Kaymu Pakistan was an e-commerce portal based in Pakistan. In July 2016 Rocket Internet merged ecommerce site Kaymu into Daraz. Kaymu stopped its operations officially in Pakistan on 5 July 2017.

== History ==
Initially launched as Azmalo.pk in January 2013, Rocket Internet rebranded the company as Kaymu.pk in September 2013, aligning the venture with the global company brand that currently spans 3 continents, Asia, Africa and Europe. Kaymu Pakistan was initially managed by Managing Director Asia Region Ahmed H. Khan followed by co-founders and Managing Directors Kaymu Asia - Christian Schröder and Niroshan Balasubramaniam respectively. Kaymu's online shopping operations in Pakistan were led by Adam Dawood as country manager from August 2014 to January 2016 followed by Ali Zain Sheikh till March 2017.

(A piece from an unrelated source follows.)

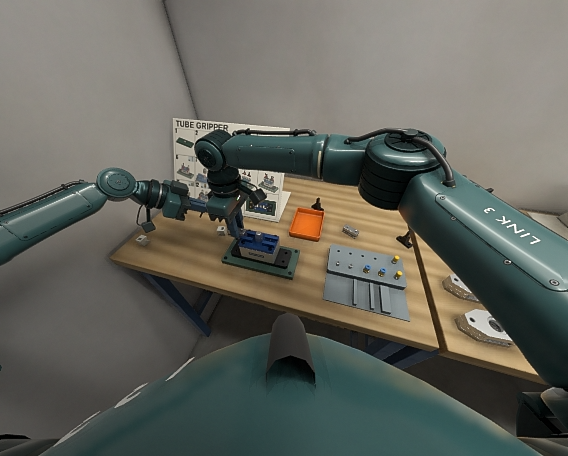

The idea behind the founding of Kaymu in Pakistan was to facilitate online buying and selling through a single platform. At the time of Kaymu's launch in Pakistan, OLX was already operating in the country as an online classifieds website. The idea of a managed online marketplace that would be providing seller rating and facilitating buyers via cash on delivery received good response from the local community. Kaymu Pakistan now serves as a platform that offers consumer to consumer (C2C) as well as business to consumer (B2C) services across the country.

Kaymu launched smartphone apps for Android, iOS and Blackberry devices in 2014 and 2015, respectively.

== Funding ==

In April 2014, Ooredoo, a Qatar-based Telecommunications Company (formerly known as QTel) joined hands with Rocket Internet. The founding of APACIG resulted in additional funding from Ooredoo.

== Rocket Internet in Pakistan ==
The German internet company Rocket Internet took an initial step into Pakistan's e-commerce sector with the establishment of Daraz.pk in July 2012. Following a positive reception in Pakistan with its first e-commerce venture, Rocket Internet expanded its operations in Pakistan to over 30 active websites in 2015, the widest known being Kaymu.pk, Foodpanda.pk and Daraz.pk. In a recent development, one of the ventures of Rocket internet in Pakistan has been acquired by Alibaba.

== Marketplace model ==
An apparent drawback Kaymu faces is the inability to gauge the quality of products listed by the sellers. Some of these products are illegally copied games and programs being listed as genuine copies.